Écrire, c’est (d)écrire

Au com­men­ce­ment, il fau­drait croire que Jour de res­sac est un polar. La nar­ra­trice reçoit un appel télé­pho­nique du Havre, chez elle à Paris ; au bout du fil, le lieu­te­nant Oli­vier Zam­bra. Le corps d’un homme a été retrouvé par un pel­le­teur, sur la plage de la digue du nord. Elle doit venir au com­mis­sa­riat parce que cette affaire la « concerne. »
Le Havre, c’est la ville où elle a vécu son enfance et son ado­les­cence auprès de son père, pilote au port, de sa mère et de son frère. Temps du col­lège, du lycée et de son pre­mier amour. Mais sur­tout Le Havre est une ville à part, tel­le­ment « ciné­gé­nique » et l’auteure y a passé une grande par­tie de sa jeu­nesse. Des vies d’exilés y tran­sitent. La drogue aujourd’hui inonde le port.

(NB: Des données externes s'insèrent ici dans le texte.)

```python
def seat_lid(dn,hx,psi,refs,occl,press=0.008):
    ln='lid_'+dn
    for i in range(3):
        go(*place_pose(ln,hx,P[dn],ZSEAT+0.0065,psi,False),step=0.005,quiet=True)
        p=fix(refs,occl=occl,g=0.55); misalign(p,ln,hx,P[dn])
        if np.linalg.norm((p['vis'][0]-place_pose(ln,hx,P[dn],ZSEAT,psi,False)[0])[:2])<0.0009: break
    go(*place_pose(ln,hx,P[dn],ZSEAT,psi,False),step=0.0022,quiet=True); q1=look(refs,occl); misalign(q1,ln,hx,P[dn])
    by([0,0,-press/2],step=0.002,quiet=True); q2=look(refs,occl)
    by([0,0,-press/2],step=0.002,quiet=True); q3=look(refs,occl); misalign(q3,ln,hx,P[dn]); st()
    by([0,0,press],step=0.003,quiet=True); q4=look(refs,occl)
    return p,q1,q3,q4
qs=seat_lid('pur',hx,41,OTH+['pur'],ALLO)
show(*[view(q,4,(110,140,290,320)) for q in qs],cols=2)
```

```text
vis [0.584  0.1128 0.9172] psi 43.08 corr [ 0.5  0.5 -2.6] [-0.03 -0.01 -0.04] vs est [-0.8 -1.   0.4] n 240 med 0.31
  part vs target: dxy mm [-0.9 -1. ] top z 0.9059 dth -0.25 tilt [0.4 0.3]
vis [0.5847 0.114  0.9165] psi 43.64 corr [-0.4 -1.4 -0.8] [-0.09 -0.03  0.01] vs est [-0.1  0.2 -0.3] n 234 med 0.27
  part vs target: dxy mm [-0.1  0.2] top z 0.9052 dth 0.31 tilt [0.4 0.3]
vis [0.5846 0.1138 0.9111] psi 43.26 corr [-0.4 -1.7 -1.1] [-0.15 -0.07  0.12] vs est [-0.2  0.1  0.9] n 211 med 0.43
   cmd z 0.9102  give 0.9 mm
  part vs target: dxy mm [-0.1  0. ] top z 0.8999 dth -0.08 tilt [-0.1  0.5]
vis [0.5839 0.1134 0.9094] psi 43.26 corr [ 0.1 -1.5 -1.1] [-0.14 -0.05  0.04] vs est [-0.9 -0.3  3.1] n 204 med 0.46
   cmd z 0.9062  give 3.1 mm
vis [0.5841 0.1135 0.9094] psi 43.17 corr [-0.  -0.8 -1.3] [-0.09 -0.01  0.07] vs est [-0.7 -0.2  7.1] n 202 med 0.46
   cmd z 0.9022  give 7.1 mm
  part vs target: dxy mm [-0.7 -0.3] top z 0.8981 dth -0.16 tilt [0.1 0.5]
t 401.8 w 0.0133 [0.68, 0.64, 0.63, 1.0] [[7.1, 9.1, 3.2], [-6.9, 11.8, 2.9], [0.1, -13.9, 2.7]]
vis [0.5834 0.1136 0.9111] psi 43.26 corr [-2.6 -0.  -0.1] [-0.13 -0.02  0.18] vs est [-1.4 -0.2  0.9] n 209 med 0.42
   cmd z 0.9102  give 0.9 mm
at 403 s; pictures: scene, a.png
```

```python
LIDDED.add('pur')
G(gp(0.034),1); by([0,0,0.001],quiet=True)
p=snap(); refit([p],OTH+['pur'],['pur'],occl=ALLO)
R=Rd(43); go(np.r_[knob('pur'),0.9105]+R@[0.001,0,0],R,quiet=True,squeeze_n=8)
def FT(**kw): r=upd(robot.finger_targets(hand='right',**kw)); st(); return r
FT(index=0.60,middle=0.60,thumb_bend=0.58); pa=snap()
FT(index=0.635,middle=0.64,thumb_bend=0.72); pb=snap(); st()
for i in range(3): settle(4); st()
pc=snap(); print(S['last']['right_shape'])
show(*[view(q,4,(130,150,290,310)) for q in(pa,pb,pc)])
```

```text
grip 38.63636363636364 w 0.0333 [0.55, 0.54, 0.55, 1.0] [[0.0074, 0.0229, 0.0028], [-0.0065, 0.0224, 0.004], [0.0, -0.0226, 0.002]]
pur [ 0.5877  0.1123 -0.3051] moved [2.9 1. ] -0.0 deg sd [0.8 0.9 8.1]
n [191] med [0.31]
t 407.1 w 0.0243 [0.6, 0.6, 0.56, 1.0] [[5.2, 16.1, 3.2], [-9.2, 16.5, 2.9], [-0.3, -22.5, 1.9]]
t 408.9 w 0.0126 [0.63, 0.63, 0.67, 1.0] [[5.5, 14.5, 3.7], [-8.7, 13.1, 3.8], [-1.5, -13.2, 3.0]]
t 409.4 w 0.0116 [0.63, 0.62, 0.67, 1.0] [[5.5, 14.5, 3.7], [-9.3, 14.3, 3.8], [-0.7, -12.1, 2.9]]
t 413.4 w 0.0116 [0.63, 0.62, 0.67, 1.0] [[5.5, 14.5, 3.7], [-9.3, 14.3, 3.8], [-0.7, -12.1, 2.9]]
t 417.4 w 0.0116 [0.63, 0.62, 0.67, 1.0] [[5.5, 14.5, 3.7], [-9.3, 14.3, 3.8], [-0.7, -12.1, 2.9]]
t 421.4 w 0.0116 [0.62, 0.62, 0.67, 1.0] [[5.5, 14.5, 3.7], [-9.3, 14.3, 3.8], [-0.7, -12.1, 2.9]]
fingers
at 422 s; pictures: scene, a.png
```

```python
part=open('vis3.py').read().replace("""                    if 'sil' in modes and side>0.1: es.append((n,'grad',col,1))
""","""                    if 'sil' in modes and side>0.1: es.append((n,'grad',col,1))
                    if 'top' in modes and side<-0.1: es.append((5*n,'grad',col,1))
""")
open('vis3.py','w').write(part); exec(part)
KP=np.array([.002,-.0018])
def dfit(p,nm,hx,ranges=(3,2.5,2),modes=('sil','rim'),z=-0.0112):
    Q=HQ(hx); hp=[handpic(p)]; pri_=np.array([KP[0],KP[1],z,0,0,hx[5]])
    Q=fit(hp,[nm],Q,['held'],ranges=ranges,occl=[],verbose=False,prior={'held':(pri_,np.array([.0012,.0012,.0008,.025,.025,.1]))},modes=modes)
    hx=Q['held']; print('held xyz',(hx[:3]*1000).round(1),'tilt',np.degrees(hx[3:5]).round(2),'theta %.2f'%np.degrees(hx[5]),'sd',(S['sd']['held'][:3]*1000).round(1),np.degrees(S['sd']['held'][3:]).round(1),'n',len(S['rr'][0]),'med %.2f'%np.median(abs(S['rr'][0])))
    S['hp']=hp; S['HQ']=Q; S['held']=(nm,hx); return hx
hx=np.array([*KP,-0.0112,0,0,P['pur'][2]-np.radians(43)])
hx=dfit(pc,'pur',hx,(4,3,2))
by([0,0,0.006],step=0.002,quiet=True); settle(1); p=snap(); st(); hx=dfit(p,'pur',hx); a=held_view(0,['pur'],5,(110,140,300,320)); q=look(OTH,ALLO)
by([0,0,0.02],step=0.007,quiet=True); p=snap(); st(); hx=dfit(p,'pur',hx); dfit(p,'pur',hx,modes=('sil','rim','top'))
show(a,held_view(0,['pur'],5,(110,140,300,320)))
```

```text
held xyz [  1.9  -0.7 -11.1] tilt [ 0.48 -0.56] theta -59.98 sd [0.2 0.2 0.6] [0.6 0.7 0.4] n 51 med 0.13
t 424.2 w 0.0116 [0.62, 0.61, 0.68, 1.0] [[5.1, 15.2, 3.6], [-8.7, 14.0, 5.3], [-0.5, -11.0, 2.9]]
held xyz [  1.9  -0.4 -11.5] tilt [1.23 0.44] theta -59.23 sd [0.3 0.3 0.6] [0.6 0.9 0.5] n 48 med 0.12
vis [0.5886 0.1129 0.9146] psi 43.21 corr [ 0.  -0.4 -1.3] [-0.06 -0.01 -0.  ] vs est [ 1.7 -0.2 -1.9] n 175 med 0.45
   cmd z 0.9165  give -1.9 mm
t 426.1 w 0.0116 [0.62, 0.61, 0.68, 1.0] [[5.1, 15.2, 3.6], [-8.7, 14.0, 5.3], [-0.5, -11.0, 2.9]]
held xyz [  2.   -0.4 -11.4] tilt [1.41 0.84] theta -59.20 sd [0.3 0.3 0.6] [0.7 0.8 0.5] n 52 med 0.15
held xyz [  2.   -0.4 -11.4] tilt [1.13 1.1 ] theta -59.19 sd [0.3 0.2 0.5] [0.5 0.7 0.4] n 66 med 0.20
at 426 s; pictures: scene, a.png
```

Son court séjour dans cette ville où elle n’est reve­nue qu’une seule fois pour le bap­tême d’un bateau sera l’occasion de replon­ger dans les images de son passé. L’enquête n’aboutira à rien. Au fond, l’identification du cadavre de cet homme inconnu importe peu. May­lis de Keran­gal écrit autre chose. Comme la nar­ra­trice, elle a un pen­chant pour les his­toires, les petites nar­ra­tions mal fou­tues, et sau­vages, hoque­tées, étran­glées, trouées de par­tout.
La trame poli­cière serait linéaire pour aller droit au but alors que le texte s’échappe sans cesse entre le pré­sent et le passé, entre cinéma et lit­té­ra­ture. La très belle évo­ca­tion des ter­ribles bom­bar­de­ments de sep­tembre 1944 sur Le Havre qui fut rasé se super­pose au texte de l’allemand Dager­man et de son Automne alle­mand, par­cours des villes alle­mandes anéan­ties elles aussi, à la fin de la guerre. La mort même de l’inconnu de la digue du nord fait écho à celle de Paso­lini assas­siné et retrouvé sur la plage d’Ostie ou encore à celle d’un homme en Aus­tra­lie, décou­vert lui aussi sur le rivage et d’un Russe mort dans le che­nal, durant la guerre froide.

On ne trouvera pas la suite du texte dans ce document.